Certain contracts require us to provide a surety bond as a guarantee of performance. At March 31, 2012 and September 30, 2011, the Company had performance bond commitments totaling $17.1 million and $16.9 million, respectively. These bonds are typically renewed annually and remain in place until the contractual obligations have been satisfied. Although the triggering events vary from contract to contract, in general, we would only be liable for the amount of these guarantees in the event of default in our performance of our obligations under each contract, the probability of which we believe is remote.


Flexible New Deal Contract Liabilities and Contingent Gains


In August 2009, the Company commenced work for the United Kingdom government as a provider of services under the “Flexible New Deal,” a welfare-to-work initiative. The work was performed in the Company’s Human Services Segment. This initiative was terminated for all contract providers during the 2011 fiscal year and replaced with the “Work Programme,” under which MAXIMUS also performs services. As a consequence of the termination of the Flexible New Deal, MAXIMUS incurred certain costs related to the termination of contracts, including property leases for offices which are no longer occupied by the Company but for which the Company retains responsibility for future lease payments. For properties which have been exited, the Company has recognized a liability for future lease rentals, service charges and property taxes for which they are liable, offset by anticipated future sublease rentals. The Company initially recorded a reserve of $0.5 million at September 30, 2011 to cover these liabilities which has been fully utilized at March 31, 2012.

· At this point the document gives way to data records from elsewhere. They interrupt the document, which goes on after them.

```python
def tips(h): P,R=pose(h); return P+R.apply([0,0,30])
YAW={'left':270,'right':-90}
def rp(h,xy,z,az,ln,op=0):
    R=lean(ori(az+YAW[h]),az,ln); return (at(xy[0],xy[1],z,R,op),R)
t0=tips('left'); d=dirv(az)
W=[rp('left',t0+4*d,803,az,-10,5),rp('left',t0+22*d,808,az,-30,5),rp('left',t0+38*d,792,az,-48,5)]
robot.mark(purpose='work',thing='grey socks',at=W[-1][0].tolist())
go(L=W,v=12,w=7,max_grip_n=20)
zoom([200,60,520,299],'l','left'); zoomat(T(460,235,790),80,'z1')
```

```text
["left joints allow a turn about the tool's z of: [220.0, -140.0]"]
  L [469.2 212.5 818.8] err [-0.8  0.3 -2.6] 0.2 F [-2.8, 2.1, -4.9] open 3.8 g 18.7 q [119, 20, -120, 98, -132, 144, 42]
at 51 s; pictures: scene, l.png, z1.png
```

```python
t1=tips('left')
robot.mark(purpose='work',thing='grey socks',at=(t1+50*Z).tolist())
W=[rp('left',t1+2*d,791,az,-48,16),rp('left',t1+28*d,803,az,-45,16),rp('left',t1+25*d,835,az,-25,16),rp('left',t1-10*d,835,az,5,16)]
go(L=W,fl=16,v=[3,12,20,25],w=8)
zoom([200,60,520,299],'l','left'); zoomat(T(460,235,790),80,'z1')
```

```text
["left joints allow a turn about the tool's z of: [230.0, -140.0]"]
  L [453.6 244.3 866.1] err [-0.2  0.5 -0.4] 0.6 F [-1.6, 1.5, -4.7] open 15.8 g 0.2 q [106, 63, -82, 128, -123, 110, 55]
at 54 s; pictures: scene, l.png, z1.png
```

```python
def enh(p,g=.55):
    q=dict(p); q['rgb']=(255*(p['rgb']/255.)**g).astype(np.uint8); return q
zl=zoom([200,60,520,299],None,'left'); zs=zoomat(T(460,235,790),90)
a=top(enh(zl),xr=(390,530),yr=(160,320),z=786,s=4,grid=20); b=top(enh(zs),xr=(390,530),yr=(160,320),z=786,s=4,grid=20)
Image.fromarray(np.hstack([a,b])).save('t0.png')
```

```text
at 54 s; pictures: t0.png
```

As part of the Flexible New Deal contract, MAXIMUS was entitled to reimbursement for costs incurred as a consequence of early termination, as well as a contract settlement for payments the Company would have received for realizing certain long-term goals under the contract. During the six months ended March 31, 2012, MAXIMUS received a claim of $2.7 million for revenue foregone and $1.5 million of cost recoveries, net of subcontractor expenses.


Loss contract


During the three and six month periods ended March 31, 2012, the Company recorded a gain of $2.6 million on a fixed price contract owing to changes in our estimate to complete the work and the execution of a change order. During the three and six month periods ended March 31, 2011, the Company recorded a charge of $4.2 million and $7.3 million, respectively, on the same contract. The Company has recorded a liability of $1.5 million related to the anticipated loss to be recorded on this contract. The revenue and profitability on this contract are based upon estimated costs to complete the project, which are inherently subject to risk.